Potatoes may be hard work, too, in the planting-out and earthing-up stages, but after that they are no trouble, and they don't seem to mind what sort of soil they grow in, nor how hard it rains, or blows, though they are vulnerable to late frosts.The joys of having one's own potatoes are worth any amount of sweat ...To which I say, yes! We didn't even "earth-up" the potatoes this year, and still we got lots and lots.
Lettuce is one of my favorite foods - the big leaved, Bibb or Butterhead types. I don't care for the many "spring mixes" that are available now. And I don't use dressing. And I prefer eating it by hand all by itself, like those rabbits I love so well. However, we just can't seem to get it right when it comes to planting it and picking it. But in a gardener's mind, there is always next year, and I think I have a good idea from Susan Hill.
Lettuces I do in succession thoughout the spring and early summer, from a packet of mixed varieties, including Cos and Webbs and Butterhead kinds, and, although I try to sow them thinly, I never thin the seedlings themselves out at all until they are quite big, and as dense as parsley. Then I use half a dozen at once, when they are in young, tender leaf. Whenever I have thinned them early - a dreadful job, in any case - and let them grow to full, individual heartiness, lettuces in this garden have come on too slowly, and become tough, snail-and-greenfly-ridden, and inedible.So, I will try this next year. This kind of planting is very familiar to me from British gardening shows and books. In the US, most gardens, especially flower gardens, are planted with a plant, then a space which is weeded, then another plant. It all looks very neat and tidy, but it is not my way.
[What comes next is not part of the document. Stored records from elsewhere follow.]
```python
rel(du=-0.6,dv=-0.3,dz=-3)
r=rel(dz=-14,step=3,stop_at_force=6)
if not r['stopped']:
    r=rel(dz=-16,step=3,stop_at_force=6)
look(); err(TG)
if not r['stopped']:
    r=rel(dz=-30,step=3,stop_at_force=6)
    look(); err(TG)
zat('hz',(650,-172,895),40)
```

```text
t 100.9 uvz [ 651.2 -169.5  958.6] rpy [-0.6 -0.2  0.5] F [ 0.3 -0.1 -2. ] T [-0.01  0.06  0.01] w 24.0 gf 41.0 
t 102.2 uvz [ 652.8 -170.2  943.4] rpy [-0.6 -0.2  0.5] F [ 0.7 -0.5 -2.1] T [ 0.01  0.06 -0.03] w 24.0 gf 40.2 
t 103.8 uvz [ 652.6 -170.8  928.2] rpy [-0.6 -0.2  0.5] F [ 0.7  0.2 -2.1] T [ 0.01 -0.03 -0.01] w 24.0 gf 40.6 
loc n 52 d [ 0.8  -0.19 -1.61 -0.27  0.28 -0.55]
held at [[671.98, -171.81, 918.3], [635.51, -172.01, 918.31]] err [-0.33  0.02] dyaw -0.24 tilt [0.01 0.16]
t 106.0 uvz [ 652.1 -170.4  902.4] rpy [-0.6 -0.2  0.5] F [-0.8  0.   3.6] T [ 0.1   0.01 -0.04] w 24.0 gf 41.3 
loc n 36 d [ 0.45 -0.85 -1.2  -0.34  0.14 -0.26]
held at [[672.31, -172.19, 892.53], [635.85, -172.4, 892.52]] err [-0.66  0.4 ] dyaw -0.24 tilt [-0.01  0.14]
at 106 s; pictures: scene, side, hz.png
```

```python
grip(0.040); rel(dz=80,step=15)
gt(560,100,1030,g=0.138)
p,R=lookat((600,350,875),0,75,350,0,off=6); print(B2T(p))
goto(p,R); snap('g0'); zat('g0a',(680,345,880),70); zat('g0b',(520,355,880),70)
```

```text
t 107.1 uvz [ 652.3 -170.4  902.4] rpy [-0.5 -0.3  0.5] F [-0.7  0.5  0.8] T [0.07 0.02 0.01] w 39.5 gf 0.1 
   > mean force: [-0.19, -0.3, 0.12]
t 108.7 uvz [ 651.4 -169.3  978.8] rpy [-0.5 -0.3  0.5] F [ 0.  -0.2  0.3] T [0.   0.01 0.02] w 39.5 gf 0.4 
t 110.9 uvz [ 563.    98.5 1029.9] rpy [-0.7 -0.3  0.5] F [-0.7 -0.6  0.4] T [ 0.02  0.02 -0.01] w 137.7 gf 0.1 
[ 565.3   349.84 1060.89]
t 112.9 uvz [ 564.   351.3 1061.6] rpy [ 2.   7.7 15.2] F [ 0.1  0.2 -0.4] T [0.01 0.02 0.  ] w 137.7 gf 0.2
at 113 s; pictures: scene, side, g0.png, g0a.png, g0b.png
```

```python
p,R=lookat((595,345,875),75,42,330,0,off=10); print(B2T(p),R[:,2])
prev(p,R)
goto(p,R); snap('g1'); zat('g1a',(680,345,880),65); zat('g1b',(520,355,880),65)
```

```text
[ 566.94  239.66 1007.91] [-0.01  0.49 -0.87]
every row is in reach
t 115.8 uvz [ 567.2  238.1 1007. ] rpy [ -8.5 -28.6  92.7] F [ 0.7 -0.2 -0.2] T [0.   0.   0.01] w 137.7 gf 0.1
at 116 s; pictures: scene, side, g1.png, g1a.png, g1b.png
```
Everything I have seen and read from England encourages planting close together, like those cottage gardens I love so much with plants intermingling, and sometimes hanging onto one another for support. I love that, and have done it for years in the flower gardens, but never thought of doing this with the lettuce. Am quite excited, to tell the truth!
In her "People" chapter, Susan has a lovely description of the old and the young, which I now, thankfully, know so well.
That close proximity, in a small village like Barley, of the very young and the very old, is a fine thing, especially for a child like ours, who does not have grandparents to hand. Small children will talk to anyone, once the guard of shyness has fallen, and they have, like the elderly, a sense of immediacy, a need to say or do something, now, now, the minute it is thought of, combined with that other sense, of the complete irrelevance of time.I'm sorry to be writing "out of season" but it has been quite a full spring and summer, and now with Tom's mother and step-father settled into the assisted living facility, and the grandchildren all in school, pre-K for Indy, and Kindergarten for Hazel and Campbell, I have more solid time to not only read, but also to be more thoughtful about my reading.